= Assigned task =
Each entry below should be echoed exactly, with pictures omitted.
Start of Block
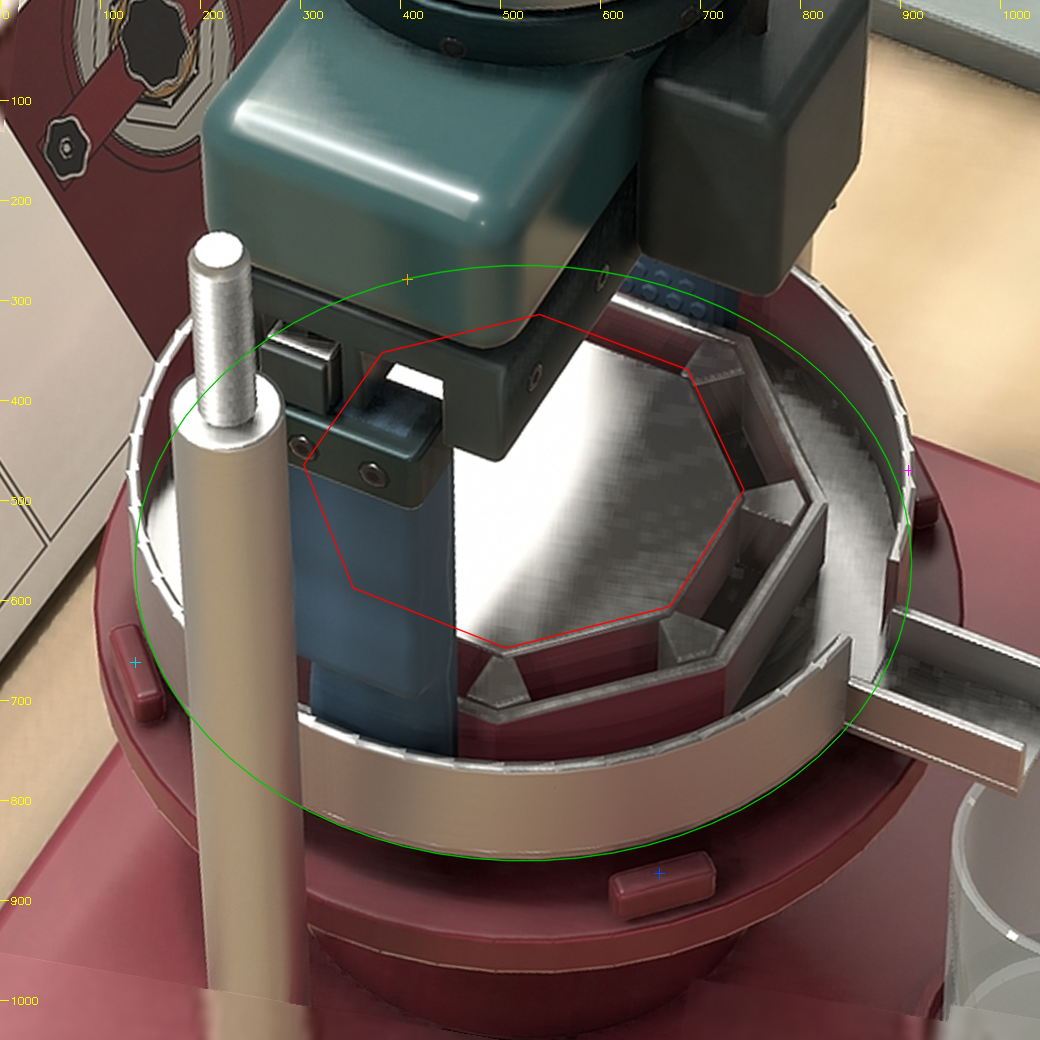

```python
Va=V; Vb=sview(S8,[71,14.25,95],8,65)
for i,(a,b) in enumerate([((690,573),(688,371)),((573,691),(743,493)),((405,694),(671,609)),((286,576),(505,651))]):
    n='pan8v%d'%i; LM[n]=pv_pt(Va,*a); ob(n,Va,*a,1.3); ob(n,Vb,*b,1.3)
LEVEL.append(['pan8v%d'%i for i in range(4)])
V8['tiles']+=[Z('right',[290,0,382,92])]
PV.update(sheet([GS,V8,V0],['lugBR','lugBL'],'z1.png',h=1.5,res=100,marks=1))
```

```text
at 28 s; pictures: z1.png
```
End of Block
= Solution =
```python
Va=V; Vb=sview(S8,[71,14.25,95],8,65)
for i,(a,b) in enumerate([((690,573),(688,371)),((573,691),(743,493)),((405,694),(671,609)),((286,576),(505,651))]):
    n='pan8v%d'%i; LM[n]=pv_pt(Va,*a); ob(n,Va,*a,1.3); ob(n,Vb,*b,1.3)
LEVEL.append(['pan8v%d'%i for i in range(4)])
V8['tiles']+=[Z('right',[290,0,382,92])]
PV.update(sheet([GS,V8,V0],['lugBR','lugBL'],'z1.png',h=1.5,res=100,marks=1))
```

```text
at 28 s; pictures: z1.png
```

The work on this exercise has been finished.